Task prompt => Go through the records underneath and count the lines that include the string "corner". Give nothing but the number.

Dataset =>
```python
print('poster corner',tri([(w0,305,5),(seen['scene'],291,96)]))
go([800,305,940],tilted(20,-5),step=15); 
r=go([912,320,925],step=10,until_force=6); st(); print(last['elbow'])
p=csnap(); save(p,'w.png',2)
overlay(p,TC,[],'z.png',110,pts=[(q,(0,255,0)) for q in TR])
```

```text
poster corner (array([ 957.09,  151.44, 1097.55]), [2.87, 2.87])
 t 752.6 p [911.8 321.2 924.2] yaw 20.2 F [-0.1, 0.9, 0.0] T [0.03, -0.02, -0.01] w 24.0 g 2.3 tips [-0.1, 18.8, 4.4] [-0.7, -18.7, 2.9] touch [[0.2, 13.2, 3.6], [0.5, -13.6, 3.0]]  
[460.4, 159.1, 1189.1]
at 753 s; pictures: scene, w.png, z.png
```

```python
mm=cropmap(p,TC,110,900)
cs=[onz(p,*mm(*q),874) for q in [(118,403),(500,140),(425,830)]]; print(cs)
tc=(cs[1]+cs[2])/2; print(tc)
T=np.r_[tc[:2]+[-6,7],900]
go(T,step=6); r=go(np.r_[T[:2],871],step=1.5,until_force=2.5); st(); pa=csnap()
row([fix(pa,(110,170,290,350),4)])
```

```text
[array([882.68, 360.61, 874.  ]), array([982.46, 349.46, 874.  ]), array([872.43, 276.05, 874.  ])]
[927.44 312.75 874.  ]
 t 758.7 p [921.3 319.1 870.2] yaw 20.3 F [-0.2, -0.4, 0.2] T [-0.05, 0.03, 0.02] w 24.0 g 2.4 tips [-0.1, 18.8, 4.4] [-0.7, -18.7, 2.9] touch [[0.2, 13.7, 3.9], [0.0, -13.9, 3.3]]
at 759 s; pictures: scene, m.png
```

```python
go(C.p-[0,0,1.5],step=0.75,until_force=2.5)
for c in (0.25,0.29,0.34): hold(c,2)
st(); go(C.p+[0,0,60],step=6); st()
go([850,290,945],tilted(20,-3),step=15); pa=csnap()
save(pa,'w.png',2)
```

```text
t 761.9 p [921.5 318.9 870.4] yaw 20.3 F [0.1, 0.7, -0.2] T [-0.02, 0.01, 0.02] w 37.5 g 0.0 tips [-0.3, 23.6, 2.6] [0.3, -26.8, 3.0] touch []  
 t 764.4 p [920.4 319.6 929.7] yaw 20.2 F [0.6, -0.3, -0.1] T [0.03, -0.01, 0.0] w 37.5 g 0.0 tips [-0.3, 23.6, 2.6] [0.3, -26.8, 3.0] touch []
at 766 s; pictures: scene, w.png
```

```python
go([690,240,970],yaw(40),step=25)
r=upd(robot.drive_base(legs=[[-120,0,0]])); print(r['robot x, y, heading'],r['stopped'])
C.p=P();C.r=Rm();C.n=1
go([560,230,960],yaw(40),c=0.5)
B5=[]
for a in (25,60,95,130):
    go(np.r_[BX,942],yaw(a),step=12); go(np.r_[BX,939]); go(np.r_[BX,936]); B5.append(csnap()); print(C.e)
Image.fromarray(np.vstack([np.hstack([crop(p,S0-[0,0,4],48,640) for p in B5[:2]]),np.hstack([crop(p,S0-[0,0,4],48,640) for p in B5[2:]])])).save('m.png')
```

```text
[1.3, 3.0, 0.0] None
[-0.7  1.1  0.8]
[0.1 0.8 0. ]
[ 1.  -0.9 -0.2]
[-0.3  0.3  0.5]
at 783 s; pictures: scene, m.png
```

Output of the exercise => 2